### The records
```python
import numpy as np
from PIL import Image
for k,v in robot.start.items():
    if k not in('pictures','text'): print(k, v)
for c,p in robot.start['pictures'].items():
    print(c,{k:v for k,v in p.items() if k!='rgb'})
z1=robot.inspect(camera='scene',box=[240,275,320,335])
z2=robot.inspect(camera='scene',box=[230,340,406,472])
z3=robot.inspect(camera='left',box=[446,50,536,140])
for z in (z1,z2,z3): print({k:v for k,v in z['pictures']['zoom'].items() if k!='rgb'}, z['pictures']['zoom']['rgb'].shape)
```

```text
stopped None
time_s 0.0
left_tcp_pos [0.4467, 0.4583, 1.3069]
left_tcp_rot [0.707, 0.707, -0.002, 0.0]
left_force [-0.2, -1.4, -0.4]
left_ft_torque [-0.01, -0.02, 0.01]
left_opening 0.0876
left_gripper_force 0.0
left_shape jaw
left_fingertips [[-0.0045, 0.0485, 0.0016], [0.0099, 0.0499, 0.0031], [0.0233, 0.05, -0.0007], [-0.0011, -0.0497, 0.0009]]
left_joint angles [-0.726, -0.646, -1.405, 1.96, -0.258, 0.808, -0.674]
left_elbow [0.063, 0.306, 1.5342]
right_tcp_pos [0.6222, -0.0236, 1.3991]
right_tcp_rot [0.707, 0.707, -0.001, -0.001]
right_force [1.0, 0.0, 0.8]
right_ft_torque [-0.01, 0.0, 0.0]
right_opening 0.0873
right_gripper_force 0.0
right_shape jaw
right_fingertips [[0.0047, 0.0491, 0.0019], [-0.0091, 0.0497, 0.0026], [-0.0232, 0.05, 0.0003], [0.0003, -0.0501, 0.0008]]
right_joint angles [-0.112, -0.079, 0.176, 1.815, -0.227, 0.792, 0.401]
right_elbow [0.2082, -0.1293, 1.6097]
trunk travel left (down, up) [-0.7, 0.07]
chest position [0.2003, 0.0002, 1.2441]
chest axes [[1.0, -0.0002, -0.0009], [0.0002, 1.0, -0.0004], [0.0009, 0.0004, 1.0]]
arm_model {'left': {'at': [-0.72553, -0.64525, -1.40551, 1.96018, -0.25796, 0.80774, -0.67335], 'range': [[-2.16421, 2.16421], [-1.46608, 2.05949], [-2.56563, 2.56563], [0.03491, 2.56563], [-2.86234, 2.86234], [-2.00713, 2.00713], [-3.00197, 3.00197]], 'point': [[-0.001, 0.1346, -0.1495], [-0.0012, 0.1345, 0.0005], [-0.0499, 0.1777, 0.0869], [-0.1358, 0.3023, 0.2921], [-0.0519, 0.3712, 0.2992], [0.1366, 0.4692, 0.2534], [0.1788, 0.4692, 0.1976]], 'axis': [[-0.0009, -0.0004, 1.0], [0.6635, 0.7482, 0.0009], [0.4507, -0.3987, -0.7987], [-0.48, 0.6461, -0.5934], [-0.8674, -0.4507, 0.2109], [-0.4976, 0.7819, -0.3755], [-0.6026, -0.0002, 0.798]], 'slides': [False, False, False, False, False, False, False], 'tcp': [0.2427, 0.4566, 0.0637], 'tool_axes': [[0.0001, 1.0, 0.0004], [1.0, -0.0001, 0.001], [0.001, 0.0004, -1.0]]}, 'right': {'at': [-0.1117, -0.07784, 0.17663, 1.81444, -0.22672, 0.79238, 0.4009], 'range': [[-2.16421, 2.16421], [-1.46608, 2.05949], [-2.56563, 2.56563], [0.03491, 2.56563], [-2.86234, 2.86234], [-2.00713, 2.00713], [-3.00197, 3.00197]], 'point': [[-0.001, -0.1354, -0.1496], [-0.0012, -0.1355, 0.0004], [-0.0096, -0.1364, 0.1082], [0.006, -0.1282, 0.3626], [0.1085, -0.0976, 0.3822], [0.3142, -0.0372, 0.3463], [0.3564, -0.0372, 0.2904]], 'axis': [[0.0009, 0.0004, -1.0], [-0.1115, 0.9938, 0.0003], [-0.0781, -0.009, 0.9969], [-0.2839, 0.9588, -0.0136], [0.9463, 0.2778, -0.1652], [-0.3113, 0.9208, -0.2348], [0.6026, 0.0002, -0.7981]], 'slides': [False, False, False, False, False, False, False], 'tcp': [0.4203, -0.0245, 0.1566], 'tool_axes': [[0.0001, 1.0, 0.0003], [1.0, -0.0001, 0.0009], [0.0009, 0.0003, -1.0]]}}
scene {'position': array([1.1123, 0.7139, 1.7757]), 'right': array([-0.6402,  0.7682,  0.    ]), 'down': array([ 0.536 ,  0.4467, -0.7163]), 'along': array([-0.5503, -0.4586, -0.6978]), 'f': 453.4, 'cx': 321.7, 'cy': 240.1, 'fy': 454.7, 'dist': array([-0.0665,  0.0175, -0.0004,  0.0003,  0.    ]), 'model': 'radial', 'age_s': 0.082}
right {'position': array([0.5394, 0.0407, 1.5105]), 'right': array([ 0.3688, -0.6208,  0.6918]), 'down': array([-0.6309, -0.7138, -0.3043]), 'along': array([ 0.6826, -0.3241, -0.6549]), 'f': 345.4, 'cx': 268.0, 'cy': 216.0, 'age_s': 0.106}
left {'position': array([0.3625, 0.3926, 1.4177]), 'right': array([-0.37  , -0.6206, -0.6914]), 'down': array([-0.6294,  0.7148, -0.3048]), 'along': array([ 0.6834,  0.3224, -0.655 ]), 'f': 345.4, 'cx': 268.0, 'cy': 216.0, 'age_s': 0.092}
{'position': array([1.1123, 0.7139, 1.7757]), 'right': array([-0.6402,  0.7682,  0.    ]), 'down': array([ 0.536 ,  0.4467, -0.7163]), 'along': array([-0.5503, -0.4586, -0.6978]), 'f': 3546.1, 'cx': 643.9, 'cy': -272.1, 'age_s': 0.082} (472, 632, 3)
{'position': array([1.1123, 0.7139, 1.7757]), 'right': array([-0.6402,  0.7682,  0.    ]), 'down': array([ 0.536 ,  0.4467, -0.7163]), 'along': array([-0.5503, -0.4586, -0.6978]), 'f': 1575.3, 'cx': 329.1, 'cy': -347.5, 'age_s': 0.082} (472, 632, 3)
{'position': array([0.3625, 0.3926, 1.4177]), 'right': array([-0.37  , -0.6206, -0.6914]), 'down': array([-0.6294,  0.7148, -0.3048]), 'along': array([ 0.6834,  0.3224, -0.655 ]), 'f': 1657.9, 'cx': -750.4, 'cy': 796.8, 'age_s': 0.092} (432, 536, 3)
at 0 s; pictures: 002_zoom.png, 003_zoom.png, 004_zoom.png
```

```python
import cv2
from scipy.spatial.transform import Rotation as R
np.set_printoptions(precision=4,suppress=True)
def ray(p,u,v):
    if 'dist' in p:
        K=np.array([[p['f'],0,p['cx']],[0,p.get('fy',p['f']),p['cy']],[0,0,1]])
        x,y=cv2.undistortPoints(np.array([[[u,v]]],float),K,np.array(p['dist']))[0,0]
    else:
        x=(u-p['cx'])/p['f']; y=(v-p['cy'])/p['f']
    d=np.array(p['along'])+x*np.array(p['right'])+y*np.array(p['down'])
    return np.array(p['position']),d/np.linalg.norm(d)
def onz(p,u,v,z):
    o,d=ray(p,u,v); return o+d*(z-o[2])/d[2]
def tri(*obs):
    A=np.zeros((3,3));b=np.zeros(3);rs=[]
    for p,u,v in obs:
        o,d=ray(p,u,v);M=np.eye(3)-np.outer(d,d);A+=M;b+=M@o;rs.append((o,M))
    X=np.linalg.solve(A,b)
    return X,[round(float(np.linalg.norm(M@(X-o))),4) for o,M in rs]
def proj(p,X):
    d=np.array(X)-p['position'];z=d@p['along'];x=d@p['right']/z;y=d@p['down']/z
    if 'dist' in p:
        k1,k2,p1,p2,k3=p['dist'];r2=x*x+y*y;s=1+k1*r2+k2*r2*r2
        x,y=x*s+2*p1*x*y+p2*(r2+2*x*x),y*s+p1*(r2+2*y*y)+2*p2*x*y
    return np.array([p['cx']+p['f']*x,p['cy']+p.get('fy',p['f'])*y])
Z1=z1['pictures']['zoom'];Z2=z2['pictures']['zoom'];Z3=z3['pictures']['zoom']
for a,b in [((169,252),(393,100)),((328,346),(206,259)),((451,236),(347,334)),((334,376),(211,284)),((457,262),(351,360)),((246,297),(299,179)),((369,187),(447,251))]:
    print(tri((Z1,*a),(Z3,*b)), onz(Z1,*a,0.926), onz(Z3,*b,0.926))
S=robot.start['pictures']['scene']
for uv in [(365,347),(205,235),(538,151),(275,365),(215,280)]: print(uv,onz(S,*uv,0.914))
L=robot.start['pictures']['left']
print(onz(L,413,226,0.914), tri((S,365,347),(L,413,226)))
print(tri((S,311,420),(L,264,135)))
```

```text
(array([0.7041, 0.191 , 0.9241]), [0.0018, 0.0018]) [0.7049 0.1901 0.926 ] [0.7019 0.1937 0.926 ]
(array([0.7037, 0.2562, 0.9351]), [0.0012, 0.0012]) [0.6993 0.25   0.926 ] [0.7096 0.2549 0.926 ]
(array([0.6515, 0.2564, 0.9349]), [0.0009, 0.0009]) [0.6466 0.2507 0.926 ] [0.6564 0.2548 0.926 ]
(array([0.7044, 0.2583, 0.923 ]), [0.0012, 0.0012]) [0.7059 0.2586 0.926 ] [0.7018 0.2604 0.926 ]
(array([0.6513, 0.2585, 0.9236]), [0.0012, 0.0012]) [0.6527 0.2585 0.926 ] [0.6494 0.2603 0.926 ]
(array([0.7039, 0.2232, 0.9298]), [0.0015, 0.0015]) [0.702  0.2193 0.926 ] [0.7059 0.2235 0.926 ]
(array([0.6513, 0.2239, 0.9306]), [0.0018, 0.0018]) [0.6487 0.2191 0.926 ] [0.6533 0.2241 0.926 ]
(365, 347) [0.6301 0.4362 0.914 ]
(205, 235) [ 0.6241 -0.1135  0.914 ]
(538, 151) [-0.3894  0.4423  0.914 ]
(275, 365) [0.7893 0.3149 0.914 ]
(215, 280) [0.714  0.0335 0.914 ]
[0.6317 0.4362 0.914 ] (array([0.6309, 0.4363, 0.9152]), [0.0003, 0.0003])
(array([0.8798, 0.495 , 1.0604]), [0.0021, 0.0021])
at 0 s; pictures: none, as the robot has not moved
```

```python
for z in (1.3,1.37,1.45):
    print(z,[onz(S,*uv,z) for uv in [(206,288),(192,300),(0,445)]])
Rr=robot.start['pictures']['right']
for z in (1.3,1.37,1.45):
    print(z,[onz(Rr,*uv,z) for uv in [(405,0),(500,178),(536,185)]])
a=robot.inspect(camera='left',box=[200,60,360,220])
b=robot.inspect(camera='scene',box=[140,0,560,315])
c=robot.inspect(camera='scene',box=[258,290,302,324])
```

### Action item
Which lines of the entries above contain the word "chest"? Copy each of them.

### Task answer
chest position [0.2003, 0.0002, 1.2441]
chest axes [[1.0, -0.0002, -0.0009], [0.0002, 1.0, -0.0004], [0.0009, 0.0004, 1.0]]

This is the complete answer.